Activation and Zr precursor influence on UiO-66-NH2 composites for efficient cationic and anionic dye removal
Sherif Hegazy, Ayoub Ghannami, Glaydson S. dos Reis, Tao Hu, Rachid Brahmi, Sari Tuomikoski, Ulla Lassi, Varsha Srivastava
Abstract
• The ZrCl 4 precursor yielded a higher surface area and micropores. • The ZrOCl 2 ·8H 2 O precursor achieved 60% crystallinity and 60% mesopores. • Activation processes enhanced adsorption capacity and improved dye removal efficiency. • Maximum adsorption capacities were 263.1 mg/g for methylene blue (MB) and 277.77 mg/g for Congo red (CR). • The activated composites retained over 96 % MB adsorption efficiency after four cycles.

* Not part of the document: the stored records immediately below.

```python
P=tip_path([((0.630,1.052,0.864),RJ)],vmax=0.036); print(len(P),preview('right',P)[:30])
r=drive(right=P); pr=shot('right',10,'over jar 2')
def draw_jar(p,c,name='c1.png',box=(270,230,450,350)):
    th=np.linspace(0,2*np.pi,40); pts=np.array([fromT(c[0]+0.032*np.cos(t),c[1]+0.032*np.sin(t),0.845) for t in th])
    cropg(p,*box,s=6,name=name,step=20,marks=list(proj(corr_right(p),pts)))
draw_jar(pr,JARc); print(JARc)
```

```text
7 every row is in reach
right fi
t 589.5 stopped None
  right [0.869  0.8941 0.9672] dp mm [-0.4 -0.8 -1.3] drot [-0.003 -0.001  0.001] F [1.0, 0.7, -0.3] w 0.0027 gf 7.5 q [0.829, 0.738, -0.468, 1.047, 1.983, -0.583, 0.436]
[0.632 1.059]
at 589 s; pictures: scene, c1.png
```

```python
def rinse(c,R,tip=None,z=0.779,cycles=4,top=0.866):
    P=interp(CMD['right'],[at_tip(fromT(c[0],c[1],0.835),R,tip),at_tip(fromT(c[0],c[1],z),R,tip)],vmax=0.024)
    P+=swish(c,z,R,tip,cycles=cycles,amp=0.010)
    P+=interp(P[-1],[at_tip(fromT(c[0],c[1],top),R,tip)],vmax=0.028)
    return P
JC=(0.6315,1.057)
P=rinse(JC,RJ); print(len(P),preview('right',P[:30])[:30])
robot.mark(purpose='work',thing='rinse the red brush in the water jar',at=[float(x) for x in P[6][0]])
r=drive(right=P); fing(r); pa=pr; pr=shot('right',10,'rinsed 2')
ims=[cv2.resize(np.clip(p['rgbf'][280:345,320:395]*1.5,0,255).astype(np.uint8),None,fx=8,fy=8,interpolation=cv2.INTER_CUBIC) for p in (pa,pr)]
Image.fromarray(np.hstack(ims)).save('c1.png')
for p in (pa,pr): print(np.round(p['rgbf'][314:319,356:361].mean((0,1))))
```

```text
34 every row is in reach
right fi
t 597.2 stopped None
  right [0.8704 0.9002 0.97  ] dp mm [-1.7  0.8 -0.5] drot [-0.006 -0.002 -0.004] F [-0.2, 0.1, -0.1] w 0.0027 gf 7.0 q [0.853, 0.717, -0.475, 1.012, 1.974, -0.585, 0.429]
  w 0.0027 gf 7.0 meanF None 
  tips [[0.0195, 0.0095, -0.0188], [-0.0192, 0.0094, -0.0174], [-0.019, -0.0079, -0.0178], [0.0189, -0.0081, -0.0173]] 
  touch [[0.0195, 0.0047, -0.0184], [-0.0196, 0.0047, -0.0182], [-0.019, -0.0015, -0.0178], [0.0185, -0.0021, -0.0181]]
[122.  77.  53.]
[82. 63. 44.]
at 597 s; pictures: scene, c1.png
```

This study investigates the synthesis of UiO-66-NH 2 @HTC composites, focusing on the control of surface charge, textural properties, and crystallinity. Surface charge modification was achieved through activation processes to enhance affinity for specific pollutants. By utilizing ZrCl 4 and ZrOCl 2 ⋅8H 2 O precursors, the textural properties were optimized, leading to higher mesopore content and improved crystallinity with the ZrOCl 2 ⋅8H 2 O precursor. The UiO-66-NH 2 (ZrCl 4 )@HTC composite exhibited a crystallinity of 51.7 %, with 40 % mesopores and 57 % micropores, while the UiO-66-NH 2 (ZrOCl 2 )@HTC composite showed a crystallinity of 60 %, consisting of 60 % mesopores and 37 % micropores. Adsorption followed the Langmuir isotherm model, with maximum adsorption capacities of 263.1 mg/g for methylene blue (MB) and 277.77 mg/g for Congo red (CR), driven by hydrogen bonding and electrostatic interactions. The activated UiO-66-NH 2 @HTC composites demonstrated remarkable reusability. These findings emphasize the significant role of surface charge modification, pore structure optimization, and crystallinity enhancement in developing high-performance adsorbents.